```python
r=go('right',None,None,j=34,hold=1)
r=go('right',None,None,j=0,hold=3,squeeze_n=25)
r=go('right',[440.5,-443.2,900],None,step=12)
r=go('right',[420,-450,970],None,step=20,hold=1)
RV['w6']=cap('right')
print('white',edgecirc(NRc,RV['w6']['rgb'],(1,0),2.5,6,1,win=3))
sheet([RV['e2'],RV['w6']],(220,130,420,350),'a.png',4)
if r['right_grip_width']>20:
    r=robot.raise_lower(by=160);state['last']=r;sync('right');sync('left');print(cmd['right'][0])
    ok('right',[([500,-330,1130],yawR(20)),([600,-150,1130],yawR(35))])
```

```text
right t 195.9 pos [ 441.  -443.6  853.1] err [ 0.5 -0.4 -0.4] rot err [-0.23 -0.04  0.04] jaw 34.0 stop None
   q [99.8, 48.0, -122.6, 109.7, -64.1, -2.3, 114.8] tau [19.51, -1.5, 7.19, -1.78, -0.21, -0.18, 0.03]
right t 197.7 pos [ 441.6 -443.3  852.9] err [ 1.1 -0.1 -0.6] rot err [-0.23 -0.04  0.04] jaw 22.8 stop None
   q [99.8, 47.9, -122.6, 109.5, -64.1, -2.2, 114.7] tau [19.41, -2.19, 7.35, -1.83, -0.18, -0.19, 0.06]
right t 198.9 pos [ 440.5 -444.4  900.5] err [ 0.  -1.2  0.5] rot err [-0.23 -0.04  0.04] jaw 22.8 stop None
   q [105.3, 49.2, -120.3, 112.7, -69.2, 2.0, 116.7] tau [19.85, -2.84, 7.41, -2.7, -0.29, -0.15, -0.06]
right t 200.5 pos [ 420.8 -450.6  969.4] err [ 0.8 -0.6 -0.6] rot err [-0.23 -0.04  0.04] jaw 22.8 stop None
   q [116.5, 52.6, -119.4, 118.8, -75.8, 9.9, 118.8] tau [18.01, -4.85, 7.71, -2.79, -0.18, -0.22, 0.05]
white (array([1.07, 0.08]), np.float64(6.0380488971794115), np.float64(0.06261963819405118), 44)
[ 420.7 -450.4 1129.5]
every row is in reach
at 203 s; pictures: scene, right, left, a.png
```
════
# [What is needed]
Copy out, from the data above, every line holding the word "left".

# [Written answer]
    r=robot.raise_lower(by=160);state['last']=r;sync('right');sync('left');print(cmd['right'][0])
at 203 s; pictures: scene, right, left, a.png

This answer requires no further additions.